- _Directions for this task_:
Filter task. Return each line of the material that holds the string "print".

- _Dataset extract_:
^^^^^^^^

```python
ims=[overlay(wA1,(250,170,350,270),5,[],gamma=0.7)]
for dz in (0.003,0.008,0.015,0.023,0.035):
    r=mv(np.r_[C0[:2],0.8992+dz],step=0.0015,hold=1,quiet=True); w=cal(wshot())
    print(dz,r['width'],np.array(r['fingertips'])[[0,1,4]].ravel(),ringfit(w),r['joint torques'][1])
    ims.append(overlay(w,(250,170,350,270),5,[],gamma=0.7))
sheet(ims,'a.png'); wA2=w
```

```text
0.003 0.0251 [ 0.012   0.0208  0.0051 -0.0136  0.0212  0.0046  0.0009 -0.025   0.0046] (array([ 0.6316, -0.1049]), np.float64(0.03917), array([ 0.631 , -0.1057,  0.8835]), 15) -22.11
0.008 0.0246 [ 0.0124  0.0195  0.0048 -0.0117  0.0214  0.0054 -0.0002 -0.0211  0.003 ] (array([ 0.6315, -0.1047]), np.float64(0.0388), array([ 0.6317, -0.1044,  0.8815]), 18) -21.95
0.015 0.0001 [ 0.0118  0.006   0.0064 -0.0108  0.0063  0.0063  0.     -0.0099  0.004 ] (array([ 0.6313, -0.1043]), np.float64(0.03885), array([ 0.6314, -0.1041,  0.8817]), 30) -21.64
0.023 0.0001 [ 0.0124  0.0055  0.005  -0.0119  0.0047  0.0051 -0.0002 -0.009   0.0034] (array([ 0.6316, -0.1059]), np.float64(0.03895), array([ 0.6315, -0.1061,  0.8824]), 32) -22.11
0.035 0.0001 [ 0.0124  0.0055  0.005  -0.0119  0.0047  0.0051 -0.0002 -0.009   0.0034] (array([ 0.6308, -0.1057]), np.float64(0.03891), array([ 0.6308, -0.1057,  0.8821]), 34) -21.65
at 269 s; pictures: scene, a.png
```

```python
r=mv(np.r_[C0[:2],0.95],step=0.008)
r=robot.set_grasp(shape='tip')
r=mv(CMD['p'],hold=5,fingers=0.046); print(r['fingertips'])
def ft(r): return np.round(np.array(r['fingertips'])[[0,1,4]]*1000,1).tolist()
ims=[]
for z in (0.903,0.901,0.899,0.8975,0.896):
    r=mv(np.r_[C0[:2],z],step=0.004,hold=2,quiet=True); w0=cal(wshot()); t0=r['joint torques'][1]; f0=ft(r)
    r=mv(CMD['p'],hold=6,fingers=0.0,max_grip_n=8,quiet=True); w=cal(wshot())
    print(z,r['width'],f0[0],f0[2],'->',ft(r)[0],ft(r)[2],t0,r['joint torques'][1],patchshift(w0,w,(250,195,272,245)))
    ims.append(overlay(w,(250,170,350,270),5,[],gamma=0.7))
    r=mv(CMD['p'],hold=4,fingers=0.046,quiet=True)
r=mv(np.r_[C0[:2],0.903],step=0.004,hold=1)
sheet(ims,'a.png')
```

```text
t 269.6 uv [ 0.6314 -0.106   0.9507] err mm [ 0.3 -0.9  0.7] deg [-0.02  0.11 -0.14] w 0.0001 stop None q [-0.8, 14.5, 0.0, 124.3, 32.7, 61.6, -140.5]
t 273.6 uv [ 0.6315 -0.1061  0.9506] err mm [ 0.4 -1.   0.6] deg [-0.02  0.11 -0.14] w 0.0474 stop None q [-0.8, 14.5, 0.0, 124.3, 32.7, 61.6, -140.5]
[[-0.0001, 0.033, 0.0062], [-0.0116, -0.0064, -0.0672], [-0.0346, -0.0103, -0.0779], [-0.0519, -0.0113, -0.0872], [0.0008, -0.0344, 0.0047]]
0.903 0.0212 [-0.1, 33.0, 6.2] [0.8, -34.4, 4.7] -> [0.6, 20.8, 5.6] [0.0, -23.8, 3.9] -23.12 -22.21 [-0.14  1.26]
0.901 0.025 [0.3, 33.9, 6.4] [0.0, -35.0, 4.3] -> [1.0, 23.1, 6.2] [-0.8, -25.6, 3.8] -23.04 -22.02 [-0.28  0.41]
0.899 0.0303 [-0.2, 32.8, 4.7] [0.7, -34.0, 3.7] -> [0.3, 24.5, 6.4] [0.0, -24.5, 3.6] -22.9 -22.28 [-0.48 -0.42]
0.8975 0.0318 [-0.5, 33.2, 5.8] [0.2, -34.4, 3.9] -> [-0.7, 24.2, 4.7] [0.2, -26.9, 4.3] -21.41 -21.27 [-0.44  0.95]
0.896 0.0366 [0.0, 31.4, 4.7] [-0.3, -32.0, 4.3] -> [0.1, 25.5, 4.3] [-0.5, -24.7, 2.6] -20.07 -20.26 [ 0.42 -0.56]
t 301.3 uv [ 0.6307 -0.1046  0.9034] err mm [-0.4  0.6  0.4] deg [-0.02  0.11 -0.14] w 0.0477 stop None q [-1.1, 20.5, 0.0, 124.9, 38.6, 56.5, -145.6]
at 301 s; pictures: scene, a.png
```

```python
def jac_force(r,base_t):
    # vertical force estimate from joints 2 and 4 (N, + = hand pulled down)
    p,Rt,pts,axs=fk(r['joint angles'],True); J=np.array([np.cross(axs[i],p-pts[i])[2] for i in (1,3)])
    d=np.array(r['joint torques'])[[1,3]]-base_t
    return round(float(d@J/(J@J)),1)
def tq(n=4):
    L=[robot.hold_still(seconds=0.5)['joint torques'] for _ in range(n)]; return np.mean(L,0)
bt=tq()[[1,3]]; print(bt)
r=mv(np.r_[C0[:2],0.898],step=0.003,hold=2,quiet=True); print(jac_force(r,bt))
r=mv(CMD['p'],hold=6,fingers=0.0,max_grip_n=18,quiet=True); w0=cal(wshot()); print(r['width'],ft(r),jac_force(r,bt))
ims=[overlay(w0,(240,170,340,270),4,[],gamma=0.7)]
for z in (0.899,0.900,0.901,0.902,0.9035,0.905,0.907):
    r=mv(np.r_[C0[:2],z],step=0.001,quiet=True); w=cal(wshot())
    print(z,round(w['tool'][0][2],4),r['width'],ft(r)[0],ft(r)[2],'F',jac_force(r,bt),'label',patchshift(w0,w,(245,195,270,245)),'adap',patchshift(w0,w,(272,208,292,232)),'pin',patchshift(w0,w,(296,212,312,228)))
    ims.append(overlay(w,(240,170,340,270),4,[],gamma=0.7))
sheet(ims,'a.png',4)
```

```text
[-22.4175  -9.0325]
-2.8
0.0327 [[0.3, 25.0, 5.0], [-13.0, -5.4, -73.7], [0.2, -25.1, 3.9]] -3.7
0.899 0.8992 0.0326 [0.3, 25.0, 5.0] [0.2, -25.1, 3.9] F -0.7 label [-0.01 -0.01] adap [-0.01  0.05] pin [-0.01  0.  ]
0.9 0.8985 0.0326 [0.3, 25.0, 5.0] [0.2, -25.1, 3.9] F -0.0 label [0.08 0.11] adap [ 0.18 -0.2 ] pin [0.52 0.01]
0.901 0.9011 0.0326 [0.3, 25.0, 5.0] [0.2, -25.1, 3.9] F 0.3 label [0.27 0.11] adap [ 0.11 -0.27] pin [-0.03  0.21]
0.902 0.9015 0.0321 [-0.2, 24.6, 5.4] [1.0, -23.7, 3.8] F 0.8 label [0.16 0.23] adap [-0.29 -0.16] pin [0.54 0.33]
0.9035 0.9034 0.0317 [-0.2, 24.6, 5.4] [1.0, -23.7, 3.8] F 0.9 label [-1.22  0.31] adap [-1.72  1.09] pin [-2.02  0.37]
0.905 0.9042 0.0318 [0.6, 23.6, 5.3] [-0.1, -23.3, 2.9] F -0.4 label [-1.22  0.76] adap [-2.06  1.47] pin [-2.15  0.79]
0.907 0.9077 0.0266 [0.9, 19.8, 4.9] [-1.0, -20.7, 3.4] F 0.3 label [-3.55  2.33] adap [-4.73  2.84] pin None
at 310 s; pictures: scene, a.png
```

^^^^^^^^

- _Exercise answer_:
    print(dz,r['width'],np.array(r['fingertips'])[[0,1,4]].ravel(),ringfit(w),r['joint torques'][1])
r=mv(CMD['p'],hold=5,fingers=0.046); print(r['fingertips'])
    print(z,r['width'],f0[0],f0[2],'->',ft(r)[0],ft(r)[2],t0,r['joint torques'][1],patchshift(w0,w,(250,195,272,245)))
bt=tq()[[1,3]]; print(bt)
r=mv(np.r_[C0[:2],0.898],step=0.003,hold=2,quiet=True); print(jac_force(r,bt))
r=mv(CMD['p'],hold=6,fingers=0.0,max_grip_n=18,quiet=True); w0=cal(wshot()); print(r['width'],ft(r),jac_force(r,bt))
    print(z,round(w['tool'][0][2],4),r['width'],ft(r)[0],ft(r)[2],'F',jac_force(r,bt),'label',patchshift(w0,w,(245,195,270,245)),'adap',patchshift(w0,w,(272,208,292,232)),'pin',patchshift(w0,w,(296,212,312,228)))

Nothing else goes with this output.